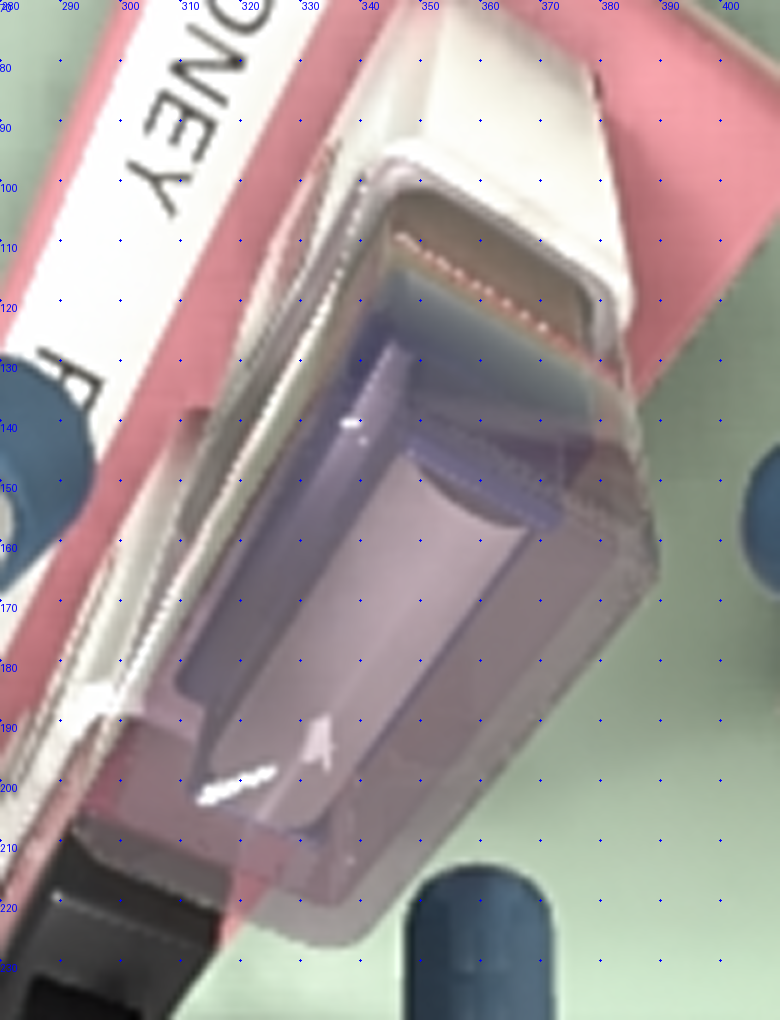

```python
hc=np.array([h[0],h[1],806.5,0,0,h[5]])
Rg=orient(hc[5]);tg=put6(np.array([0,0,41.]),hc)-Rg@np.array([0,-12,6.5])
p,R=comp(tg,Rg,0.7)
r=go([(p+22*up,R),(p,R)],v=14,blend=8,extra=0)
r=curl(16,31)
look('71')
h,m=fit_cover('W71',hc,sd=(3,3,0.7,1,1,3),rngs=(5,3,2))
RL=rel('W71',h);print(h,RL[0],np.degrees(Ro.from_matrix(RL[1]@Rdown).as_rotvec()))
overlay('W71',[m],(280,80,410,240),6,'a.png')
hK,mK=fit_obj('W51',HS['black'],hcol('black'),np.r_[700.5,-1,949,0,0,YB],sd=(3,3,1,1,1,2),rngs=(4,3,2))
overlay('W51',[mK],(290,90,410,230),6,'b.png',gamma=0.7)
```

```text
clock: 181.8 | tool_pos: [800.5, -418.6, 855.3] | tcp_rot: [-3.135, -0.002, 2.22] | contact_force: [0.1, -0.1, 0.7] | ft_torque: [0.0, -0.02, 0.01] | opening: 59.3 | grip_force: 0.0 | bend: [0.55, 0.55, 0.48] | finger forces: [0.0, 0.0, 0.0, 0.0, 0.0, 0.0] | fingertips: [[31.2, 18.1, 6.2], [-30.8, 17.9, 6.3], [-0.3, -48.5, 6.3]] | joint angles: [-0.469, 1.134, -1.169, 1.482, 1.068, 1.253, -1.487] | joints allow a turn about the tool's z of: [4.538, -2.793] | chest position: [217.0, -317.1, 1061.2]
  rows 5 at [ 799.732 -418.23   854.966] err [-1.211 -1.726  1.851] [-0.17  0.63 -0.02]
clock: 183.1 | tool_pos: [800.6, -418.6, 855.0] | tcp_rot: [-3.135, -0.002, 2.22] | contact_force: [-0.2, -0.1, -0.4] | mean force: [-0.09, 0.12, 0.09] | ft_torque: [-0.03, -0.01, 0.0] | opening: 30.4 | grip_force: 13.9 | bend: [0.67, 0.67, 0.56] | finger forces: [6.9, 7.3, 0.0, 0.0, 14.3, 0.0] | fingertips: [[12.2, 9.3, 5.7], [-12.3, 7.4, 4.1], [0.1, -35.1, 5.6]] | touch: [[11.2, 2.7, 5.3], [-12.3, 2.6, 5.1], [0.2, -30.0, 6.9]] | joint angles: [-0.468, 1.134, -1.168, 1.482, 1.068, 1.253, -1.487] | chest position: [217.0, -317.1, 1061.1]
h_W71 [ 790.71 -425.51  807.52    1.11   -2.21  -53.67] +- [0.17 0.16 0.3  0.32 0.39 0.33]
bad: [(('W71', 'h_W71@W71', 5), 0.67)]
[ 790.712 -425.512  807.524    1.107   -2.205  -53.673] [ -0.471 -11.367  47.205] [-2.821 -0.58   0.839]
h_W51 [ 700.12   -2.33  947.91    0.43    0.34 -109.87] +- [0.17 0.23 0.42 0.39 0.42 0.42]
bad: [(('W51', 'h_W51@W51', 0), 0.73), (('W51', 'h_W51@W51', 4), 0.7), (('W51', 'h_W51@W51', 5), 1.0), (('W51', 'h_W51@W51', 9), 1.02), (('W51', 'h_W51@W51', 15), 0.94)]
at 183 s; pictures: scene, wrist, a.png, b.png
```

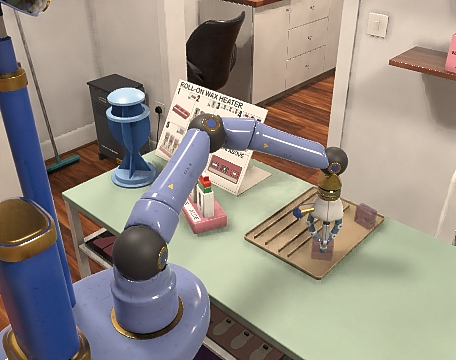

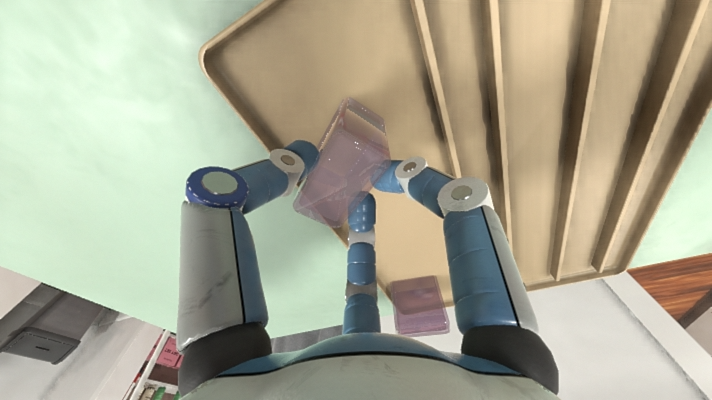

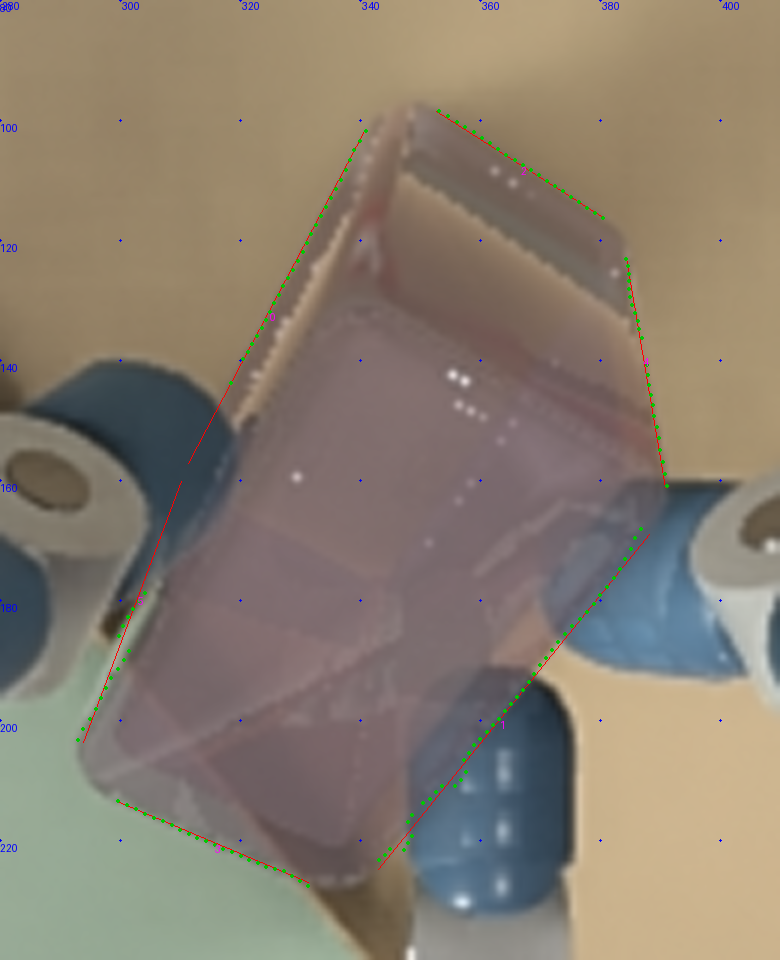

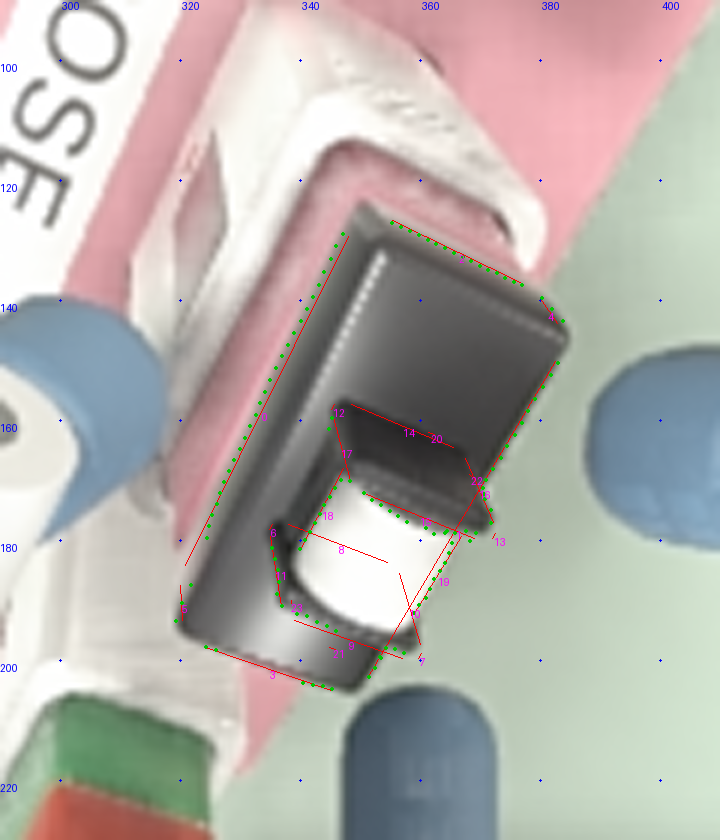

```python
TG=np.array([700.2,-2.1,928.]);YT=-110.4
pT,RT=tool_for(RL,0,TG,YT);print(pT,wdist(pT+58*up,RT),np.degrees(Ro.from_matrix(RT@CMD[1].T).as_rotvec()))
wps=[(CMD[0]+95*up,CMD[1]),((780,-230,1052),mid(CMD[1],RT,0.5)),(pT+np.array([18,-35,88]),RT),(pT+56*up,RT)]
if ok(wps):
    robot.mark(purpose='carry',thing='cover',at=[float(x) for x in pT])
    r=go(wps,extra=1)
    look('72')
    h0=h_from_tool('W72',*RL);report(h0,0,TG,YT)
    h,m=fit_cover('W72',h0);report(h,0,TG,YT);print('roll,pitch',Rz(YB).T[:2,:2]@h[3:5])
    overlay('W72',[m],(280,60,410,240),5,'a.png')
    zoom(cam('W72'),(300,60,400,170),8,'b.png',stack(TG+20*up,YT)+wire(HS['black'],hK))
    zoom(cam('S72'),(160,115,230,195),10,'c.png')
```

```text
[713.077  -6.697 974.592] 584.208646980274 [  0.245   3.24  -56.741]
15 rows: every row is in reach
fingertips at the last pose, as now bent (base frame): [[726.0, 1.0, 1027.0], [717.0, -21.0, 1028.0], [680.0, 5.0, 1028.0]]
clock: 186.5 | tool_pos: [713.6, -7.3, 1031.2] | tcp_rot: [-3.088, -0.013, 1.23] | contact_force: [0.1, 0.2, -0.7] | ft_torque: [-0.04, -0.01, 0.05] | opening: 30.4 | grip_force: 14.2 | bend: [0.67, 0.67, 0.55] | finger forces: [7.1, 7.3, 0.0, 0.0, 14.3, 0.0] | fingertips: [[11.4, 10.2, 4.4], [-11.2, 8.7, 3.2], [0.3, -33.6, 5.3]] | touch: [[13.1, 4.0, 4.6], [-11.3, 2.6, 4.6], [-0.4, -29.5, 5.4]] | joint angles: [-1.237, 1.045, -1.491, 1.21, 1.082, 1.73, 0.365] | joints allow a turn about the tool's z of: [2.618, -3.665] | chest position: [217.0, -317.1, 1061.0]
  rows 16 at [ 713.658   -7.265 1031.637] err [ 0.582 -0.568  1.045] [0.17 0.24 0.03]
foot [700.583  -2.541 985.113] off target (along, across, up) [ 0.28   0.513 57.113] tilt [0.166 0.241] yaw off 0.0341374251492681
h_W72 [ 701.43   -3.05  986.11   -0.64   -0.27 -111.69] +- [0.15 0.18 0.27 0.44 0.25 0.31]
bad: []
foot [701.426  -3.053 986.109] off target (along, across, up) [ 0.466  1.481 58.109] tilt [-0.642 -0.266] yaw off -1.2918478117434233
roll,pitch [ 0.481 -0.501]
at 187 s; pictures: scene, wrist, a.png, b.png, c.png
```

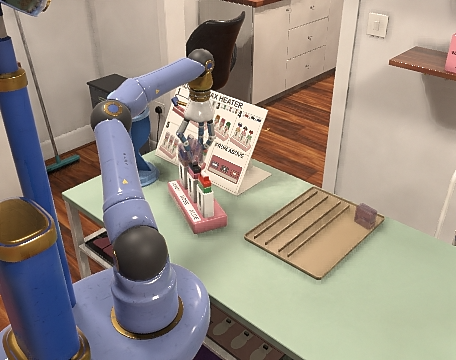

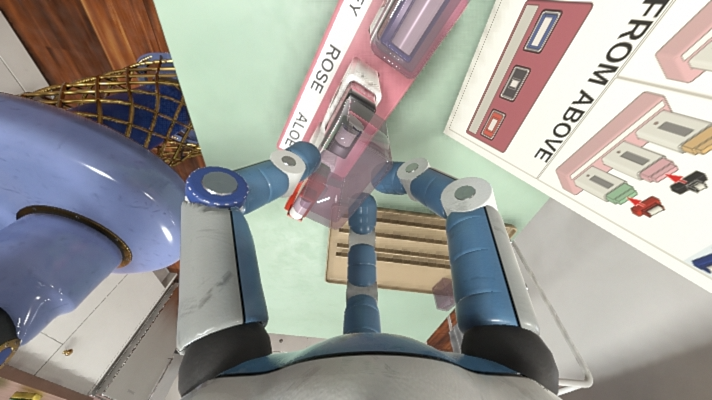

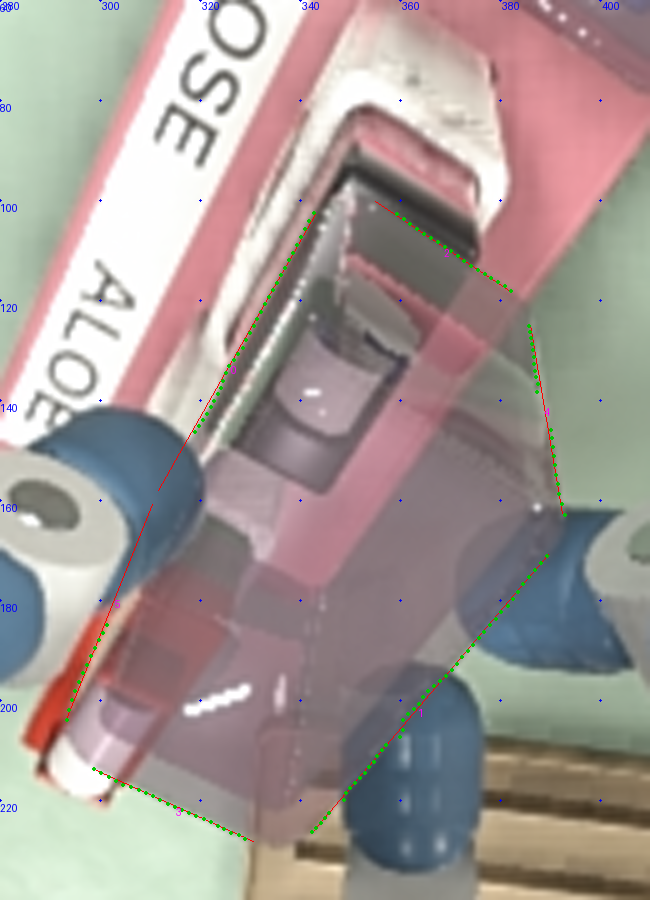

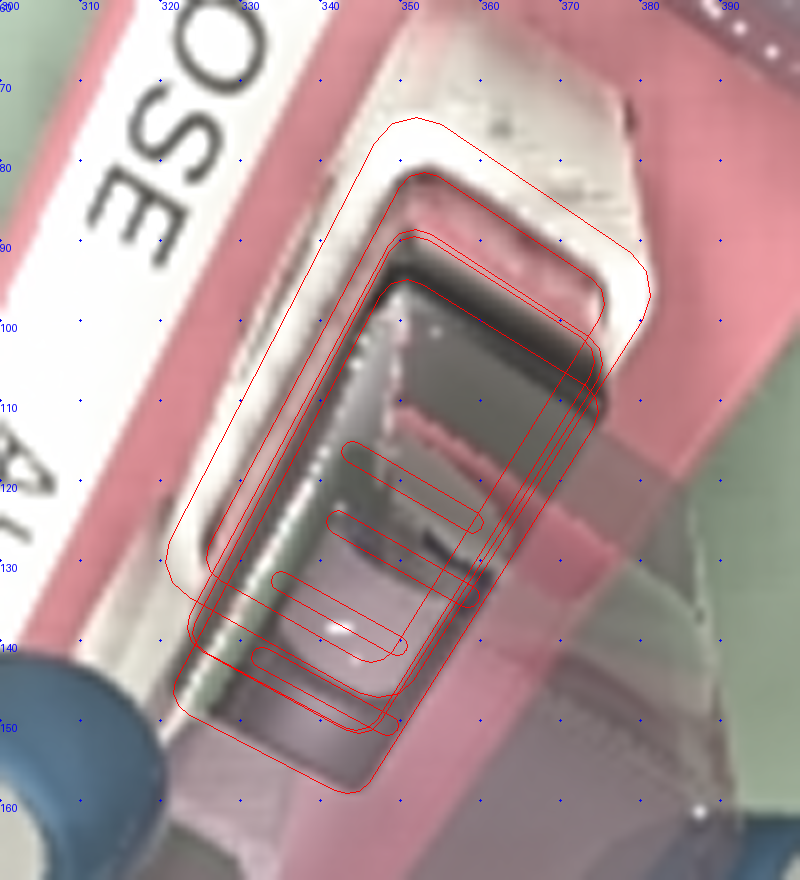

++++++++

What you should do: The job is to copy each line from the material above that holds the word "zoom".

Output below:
    zoom(cam('W72'),(300,60,400,170),8,'b.png',stack(TG+20*up,YT)+wire(HS['black'],hK))
    zoom(cam('S72'),(160,115,230,195),10,'c.png')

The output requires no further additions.